Em relação ao "Cavaleiro Jorge", o que aconteceu foi o seguinte: nós távamos produzindo "O Arraial", que é um filme que ficou pronto em julho último, e távamos com outro contrato assinado com o Fumprorte e com a Finep. Na verdade eu cometi o erro tradicional de sub-orçar os filmes, pra pegar a grana que os caras dão. Então eu tava com este problema de estar com o filme pela metade e ter que terminar dentro de um prazo, e se não cumprisse com o prazo os caras iriam me processar, o que está acontecendo. Aí eu fiz uma manobra, que foi chamar o Maia, um cara que é meu sócio há dez anos, e a Flávia Seligman, que é uma produtora respeitada, é minha amiga e trabalha super bem, para que simultaneamente enquanto eu fizesse "O Arraial", eu transferisse a direção de "O Cavaleiro Jorge" pro Maia e a produção pra Flávia. A manobra a que eu me refiro é que eu, como Otto Desenhos Animados, não poderia entrar no concurso do estado em razão de estar com "O Arraial" em produção, pendurado. Então de fato uma manobra, uma história eticamente discutível, mas a nossa intenção - e de bem intencionados o inferno tá cheio - era produzir o filme num prazo onde não houvessem conseqüências desastrosas. E a partir daí foi um julgamento e uma condenação pública. Houve uma denúncia da APTC para o Governo do Estado onde eu estaria tentando dar um golpe. Logo eu, que sempre coloquei dinheiro meu e da minha família em cinema, tanto que não tenho nenhum bem, tudo que tenho é alugado. Tô há 20 anos no mercado e, de repente, passo a ser tratado como ladrão. Então, é uma coisa que... sei lá, se eu não tivesse trabalhando com estes caras há anos, eu até compreenderia eles estarem achando que eu estou tentando dar um golpe. Mas o que eu poderia fazer? Pegar o dinheiro e fugir pra Cuba, pra Indonésia.

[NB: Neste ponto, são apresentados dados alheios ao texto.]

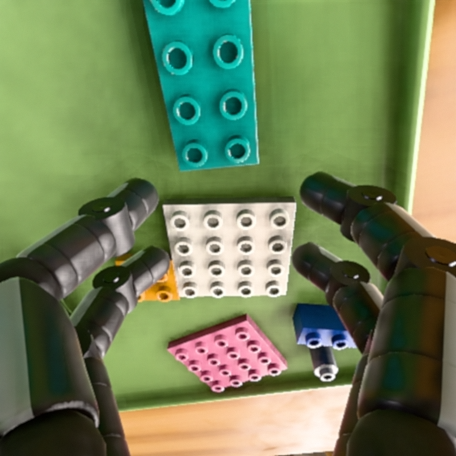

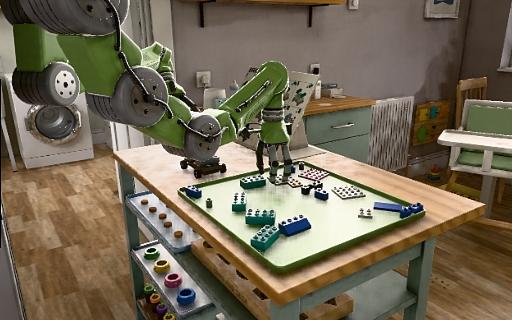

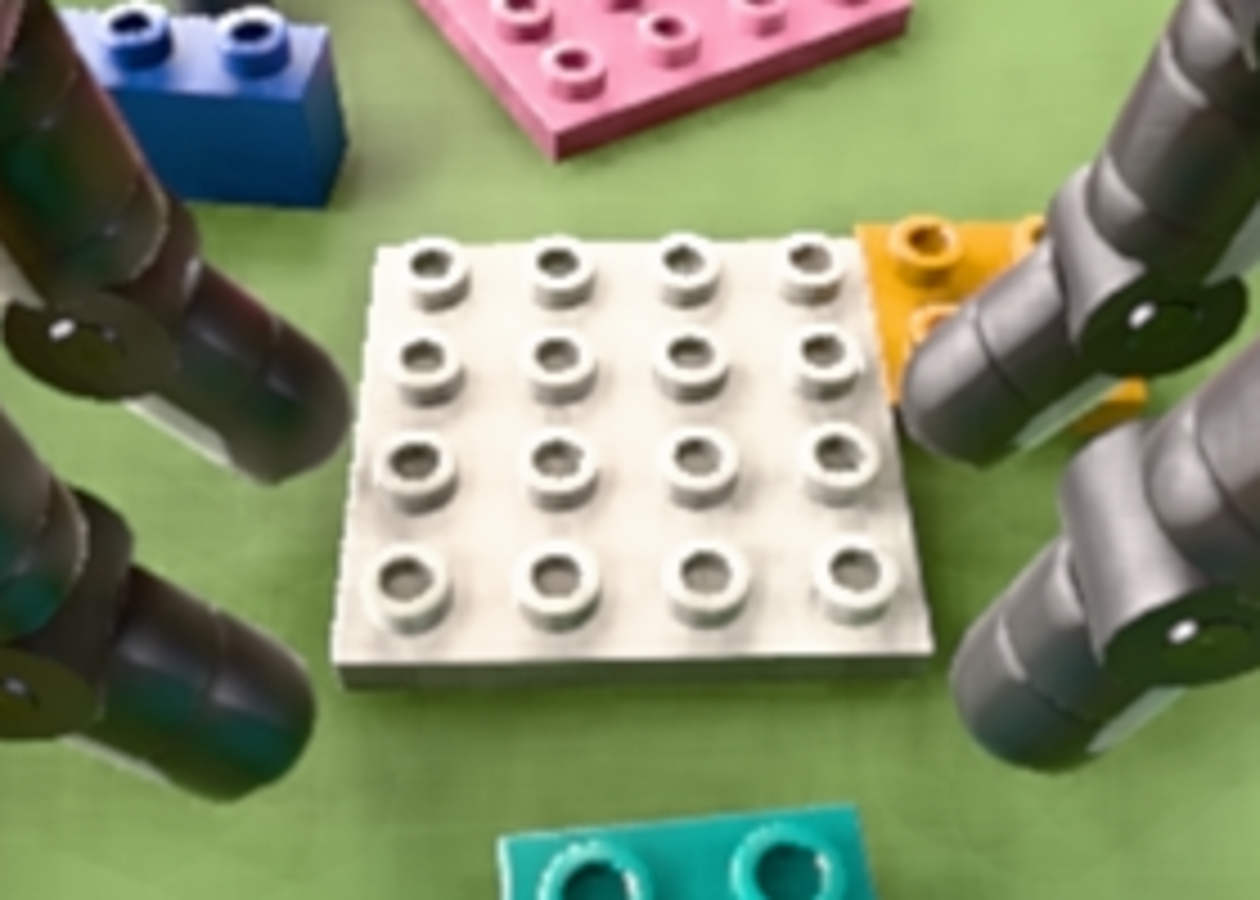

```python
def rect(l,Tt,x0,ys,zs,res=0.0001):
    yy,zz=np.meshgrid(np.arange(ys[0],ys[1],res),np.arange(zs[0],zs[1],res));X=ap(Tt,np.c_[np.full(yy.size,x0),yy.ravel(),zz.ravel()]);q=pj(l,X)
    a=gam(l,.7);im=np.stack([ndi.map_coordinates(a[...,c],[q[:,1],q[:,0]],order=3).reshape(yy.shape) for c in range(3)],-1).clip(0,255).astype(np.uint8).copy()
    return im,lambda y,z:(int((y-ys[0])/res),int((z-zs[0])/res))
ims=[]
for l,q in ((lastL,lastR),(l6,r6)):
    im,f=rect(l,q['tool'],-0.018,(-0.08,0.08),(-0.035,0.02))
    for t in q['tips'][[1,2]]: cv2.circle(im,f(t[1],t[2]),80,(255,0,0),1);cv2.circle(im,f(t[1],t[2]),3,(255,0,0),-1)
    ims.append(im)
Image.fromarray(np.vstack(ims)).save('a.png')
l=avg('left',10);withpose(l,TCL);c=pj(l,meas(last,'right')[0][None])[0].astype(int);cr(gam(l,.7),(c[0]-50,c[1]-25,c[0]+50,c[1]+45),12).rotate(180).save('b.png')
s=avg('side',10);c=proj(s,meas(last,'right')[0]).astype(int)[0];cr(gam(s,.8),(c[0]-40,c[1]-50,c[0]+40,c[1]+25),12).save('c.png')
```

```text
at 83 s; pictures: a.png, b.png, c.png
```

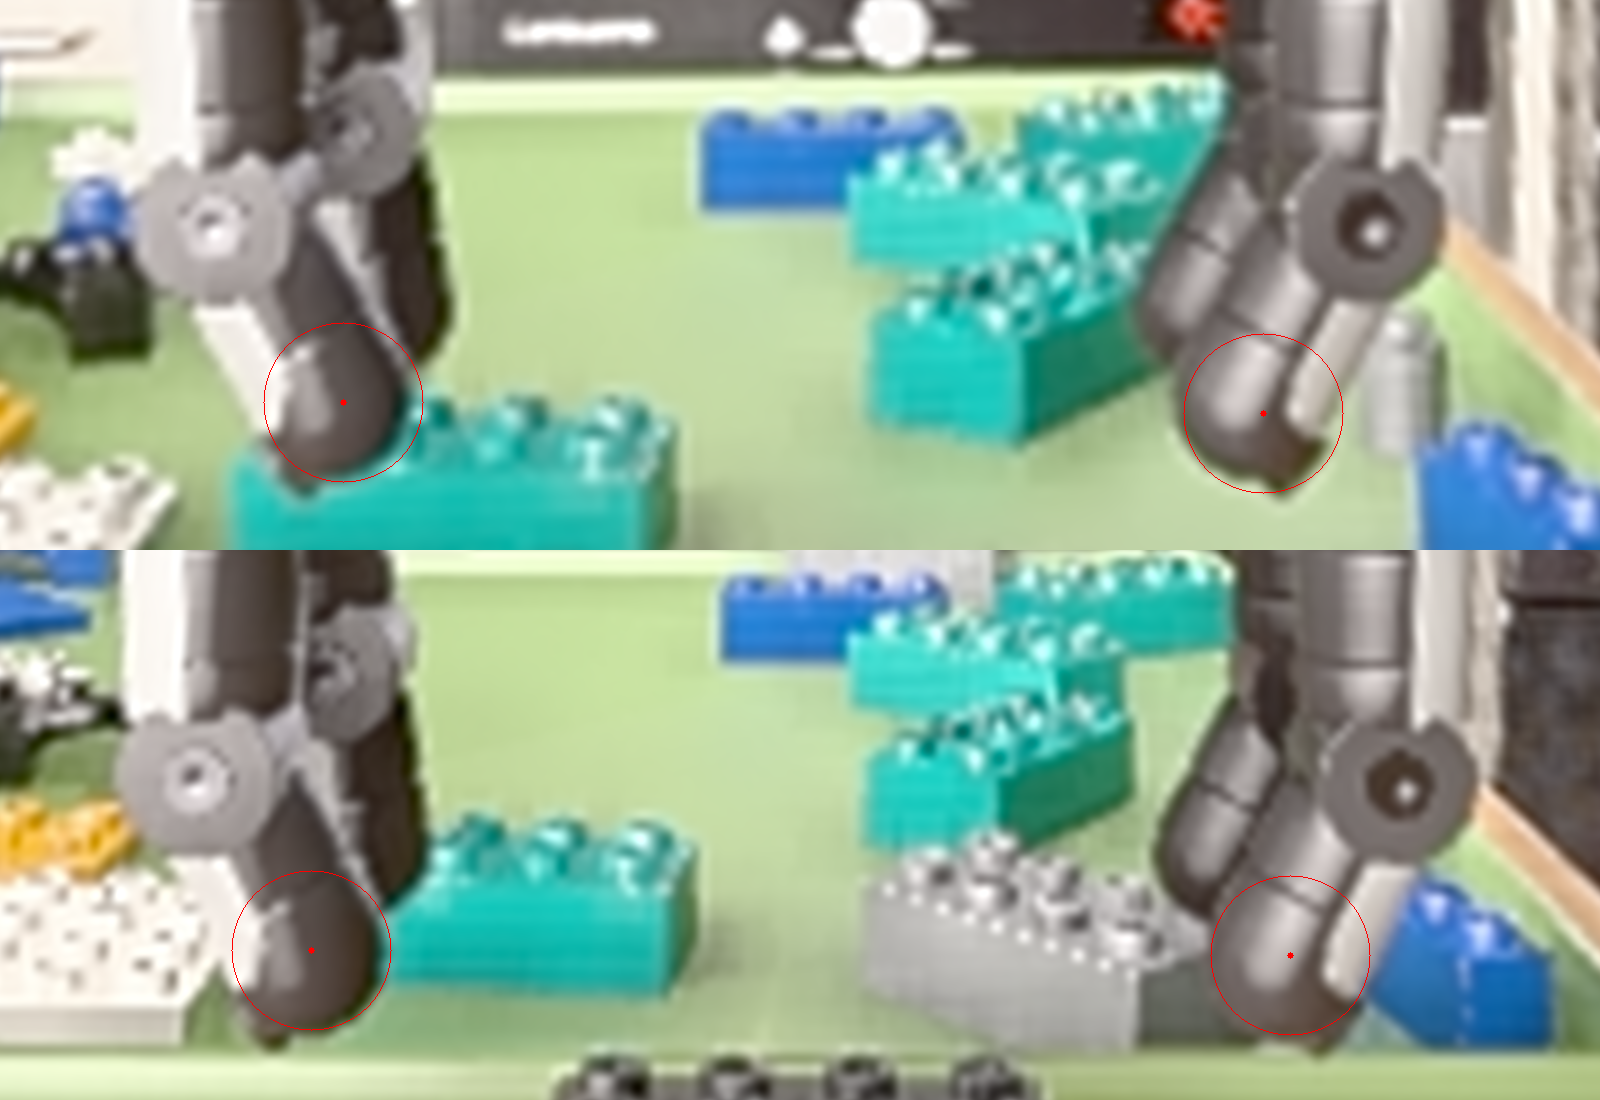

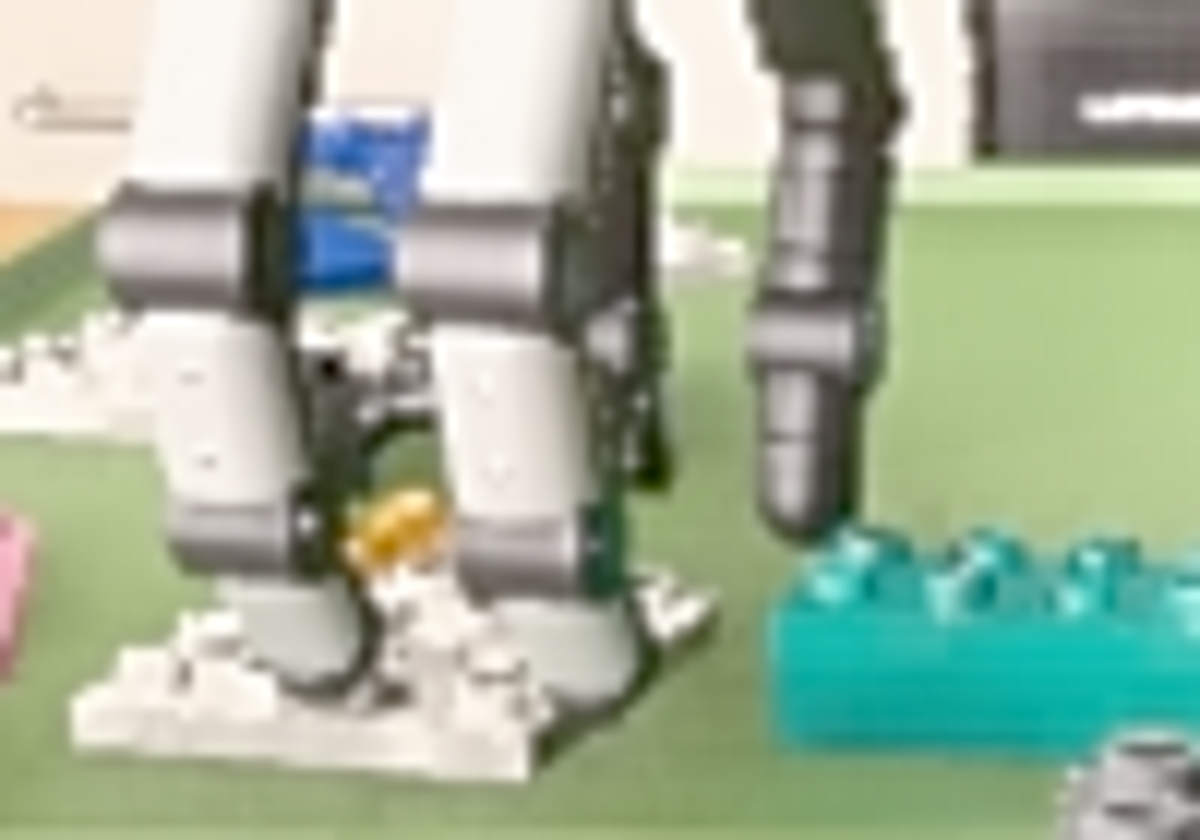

Mas algumas coisas boas também tão acontecendo: nós não tamos devendo pro Governo do Estado, eu saí da APTC - e deveria ter saído antes - e também desvinculei a minha história com a Casa de Cinema. E "O Cavaleiro Jorge" vai sair de uma forma ou de outra, apesar da APTC, apesar do Governo do Estado, apesar desta trouxisse toda. O filme vai sair!

ZANELLA: E o projeto de adaptar os quadrinhos do Angeli pra o cinema?

OTTO: Já faz um tempo que eu penso em adaptar o trabalho do Angeli para o cinema, apesar de que a Rê Bordosa já é uma personagem antiga, anos 80. Aí fui procurado por uns empresários portugueses e há uma boa chance da gente começar a produzir a partir de junho 80 episódios de 1 minuto com as tirinhas do Angeli. É uma coisa legal por um lado, e por outro é um puta risco que tá se assumindo, porque tu não pode furar em compromissos deste tipo. Tem que assinar o contrato e cumprir, e tem que ter qualidade e prazo, né?

ZANELLA: Como você vê o mercado de produtoras de cinema e tv em Porto Alegre?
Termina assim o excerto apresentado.